When pressed further on specific issues, such as separate electorates, he said: “I cannot go into these details. The actual provisions with regard to protection and safeguards can only be discussed in the two constituent assemblies in which the minorities are represented.”

The Quaid was asked to comment on the recent statements and the speeches by certain Congress leaders to the effect that if the Hindus in Pakistan are treated badly, they will treat Muslims in Hindustan worse. The answer was:

“I hope they will get over this madness and follow the line I am suggesting. It is no use picking up the statements of this man here or that man there. You must remember that in every society there are crooks, cranks and what I call mad people in every part of the world, and this is hardly the place where we can say, ‘what about this man’s statement and what about that man’s statement’.”

It was at this press conference that the Quaid-i-Azam was asked: “Will Pakistan be a secular or a theocratic state?” His reply was: “You are asking me a question that is absurd. I do not know what a theocratic state means.”
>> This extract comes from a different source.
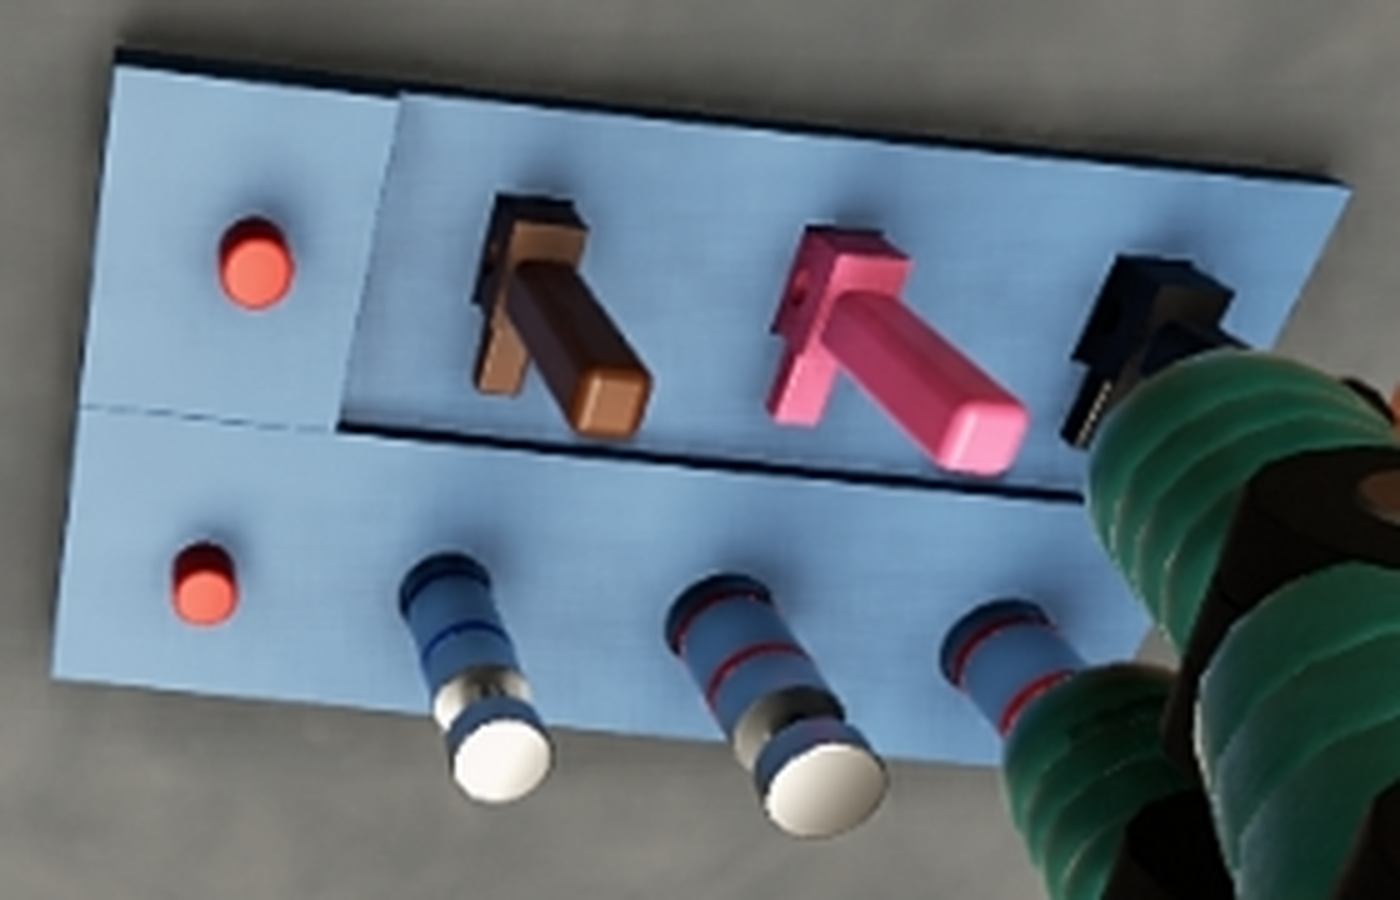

A correspondent suggested that a theocratic state meant a state where only people of a particular religion, for example Muslims, could be full citizens and non-Muslim would not be full citizens.

The Quaid said: “Then it seems to me that what I have already stated is like throwing water on a duck’s back. For goodness sake, get out of your head the nonsense that is being talked about. What this theocratic state means I do not understand.”

Another correspondent suggested that the questioner meant a state run by maulanas. The Quaid replied: “What about the government run by pandits in Hindustan?” When you talk of democracy I am afraid you have not studied Islam. We learnt democracy 13 centuries ago.”

It should not be difficult for any independent observer to conclude that even before Aug 11, 1947 the founder of Pakistan had a clear thesis on the rights of the minorities. The core elements of this thesis were:

— The Lahore Resolution called for mandatory safeguards drawn up in consultation with them.

— In July 1947 the Quaid made a pledge to the effect that the Constituent Assembly, in which the minorities are represented, will lay down safeguards in the constitution.

— Democracy is not incompatible with Islam, hence belief cannot be invoked to curtail the rights of the minorities.

In his Aug 11 speech the Quaid-i-Azam took a radical step beyond unexplained safeguards and called for excluding religion from the affairs of the state and offered the non-Muslim citizens complete equality with their Muslim compatriots. This may well have been the result of his reflection on what had happened between July 13 and Aug 11, 1947, especially the madness of communal slaughter and the exchange of population between the Indian and Pakistani Punjabs, a course he had ruled out in July.

The greatest irony about this address of historic importance is that it is generally believed to have addressed only the minorities’ rights. This is only partly true. The Quaid’s words were directed at all citizens of Pakistan; the progress of the entire population depended on burying the past (communal politics). What he clearly meant was that discrimination against the minorities would impede Pakistan’s progress. Thus, in Jinnah’s Pakistan the rights and interests of the minorities will be protected by the constitution and the law not only as something due to them but also as an insurance of the state’s integrity.